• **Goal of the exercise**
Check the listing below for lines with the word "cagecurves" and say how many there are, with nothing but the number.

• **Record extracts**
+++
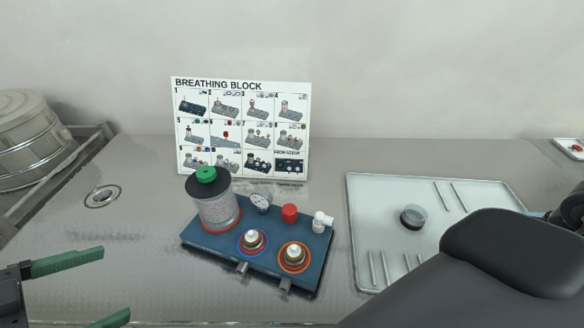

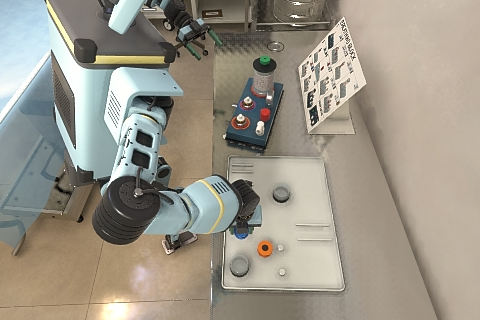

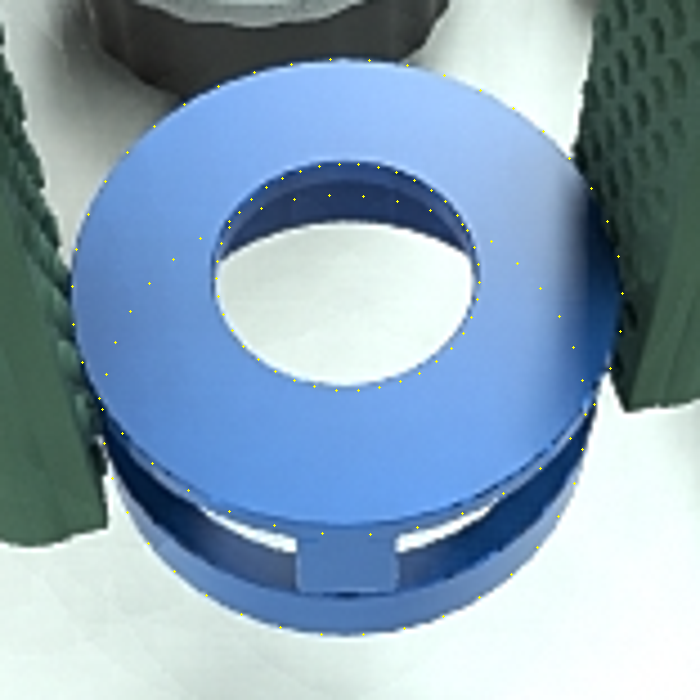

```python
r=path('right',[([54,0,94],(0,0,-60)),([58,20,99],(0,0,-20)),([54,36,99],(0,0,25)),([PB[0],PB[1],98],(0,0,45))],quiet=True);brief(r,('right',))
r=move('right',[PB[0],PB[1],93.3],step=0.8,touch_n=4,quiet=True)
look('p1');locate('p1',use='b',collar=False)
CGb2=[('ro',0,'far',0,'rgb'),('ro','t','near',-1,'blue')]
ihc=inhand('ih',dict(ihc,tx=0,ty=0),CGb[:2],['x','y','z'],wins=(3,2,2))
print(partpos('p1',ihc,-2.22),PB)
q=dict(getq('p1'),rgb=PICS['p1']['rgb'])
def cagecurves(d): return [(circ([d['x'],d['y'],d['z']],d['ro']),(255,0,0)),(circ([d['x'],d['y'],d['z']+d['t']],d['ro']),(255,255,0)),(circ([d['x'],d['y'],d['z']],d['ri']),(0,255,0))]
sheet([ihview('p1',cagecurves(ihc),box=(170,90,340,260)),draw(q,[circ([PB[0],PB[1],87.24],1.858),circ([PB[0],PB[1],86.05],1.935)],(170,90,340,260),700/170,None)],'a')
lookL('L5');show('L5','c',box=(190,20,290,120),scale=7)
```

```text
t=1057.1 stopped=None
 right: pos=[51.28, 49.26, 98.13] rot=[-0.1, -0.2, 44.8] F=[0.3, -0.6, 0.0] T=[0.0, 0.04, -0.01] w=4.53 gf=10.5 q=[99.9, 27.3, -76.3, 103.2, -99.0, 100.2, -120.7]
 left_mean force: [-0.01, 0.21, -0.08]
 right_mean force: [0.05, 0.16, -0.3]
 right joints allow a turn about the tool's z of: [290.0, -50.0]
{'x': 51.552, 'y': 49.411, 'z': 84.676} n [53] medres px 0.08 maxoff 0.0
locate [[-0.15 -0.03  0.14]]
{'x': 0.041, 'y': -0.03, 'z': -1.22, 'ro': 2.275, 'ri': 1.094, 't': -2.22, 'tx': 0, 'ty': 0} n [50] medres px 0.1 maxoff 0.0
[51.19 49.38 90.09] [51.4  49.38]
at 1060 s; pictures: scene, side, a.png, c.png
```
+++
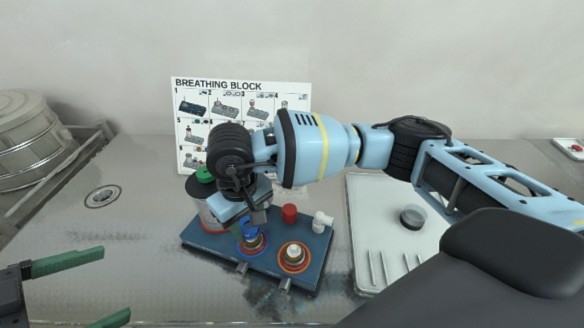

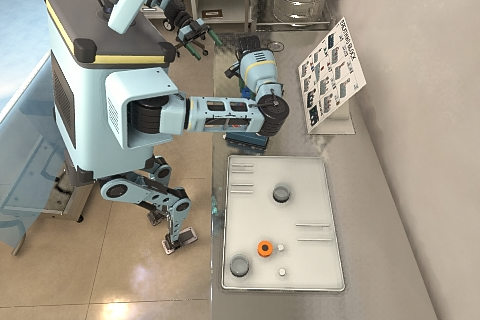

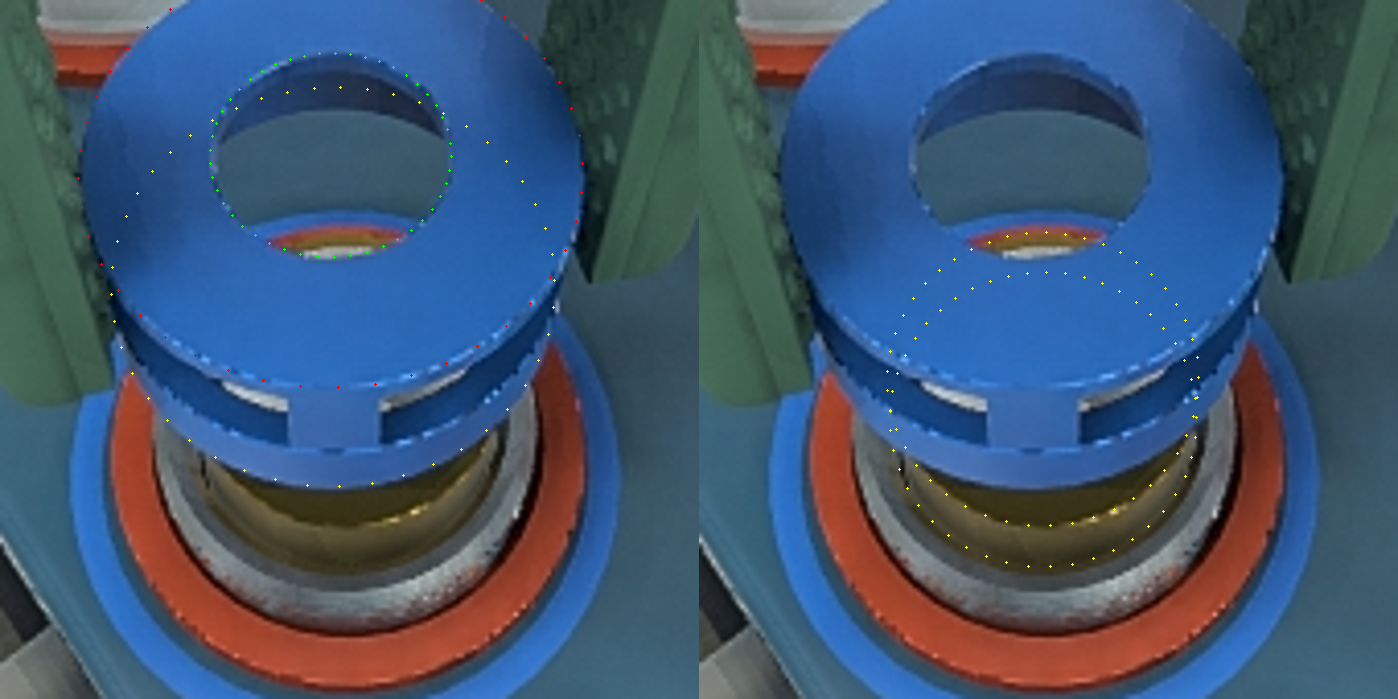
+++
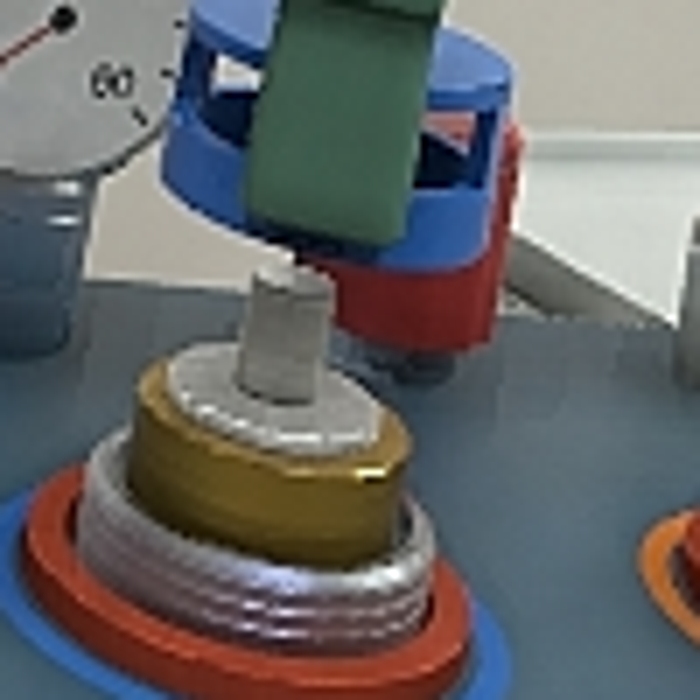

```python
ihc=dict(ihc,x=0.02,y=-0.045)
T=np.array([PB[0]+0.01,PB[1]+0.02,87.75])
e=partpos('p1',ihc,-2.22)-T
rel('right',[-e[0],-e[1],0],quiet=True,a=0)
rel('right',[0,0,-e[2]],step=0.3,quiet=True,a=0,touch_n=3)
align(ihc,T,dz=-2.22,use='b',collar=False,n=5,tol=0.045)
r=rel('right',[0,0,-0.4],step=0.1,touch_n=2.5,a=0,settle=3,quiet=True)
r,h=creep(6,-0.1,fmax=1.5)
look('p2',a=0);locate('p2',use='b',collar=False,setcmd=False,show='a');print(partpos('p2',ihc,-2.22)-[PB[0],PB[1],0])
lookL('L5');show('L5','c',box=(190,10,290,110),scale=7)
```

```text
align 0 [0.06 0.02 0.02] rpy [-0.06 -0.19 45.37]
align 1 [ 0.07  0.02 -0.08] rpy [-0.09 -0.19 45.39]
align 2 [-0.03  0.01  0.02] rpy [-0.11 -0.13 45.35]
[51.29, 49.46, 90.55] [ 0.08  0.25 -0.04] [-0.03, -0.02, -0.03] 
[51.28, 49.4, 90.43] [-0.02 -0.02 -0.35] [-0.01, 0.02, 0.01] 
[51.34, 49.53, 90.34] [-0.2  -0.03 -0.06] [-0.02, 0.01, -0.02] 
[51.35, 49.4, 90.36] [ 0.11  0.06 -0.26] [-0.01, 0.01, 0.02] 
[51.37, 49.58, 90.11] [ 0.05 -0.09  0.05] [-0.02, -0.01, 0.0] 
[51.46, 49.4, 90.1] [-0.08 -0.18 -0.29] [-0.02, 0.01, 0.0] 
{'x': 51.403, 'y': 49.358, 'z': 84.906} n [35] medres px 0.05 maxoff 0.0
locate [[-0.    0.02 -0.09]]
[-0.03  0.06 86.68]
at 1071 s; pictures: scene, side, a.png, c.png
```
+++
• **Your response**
2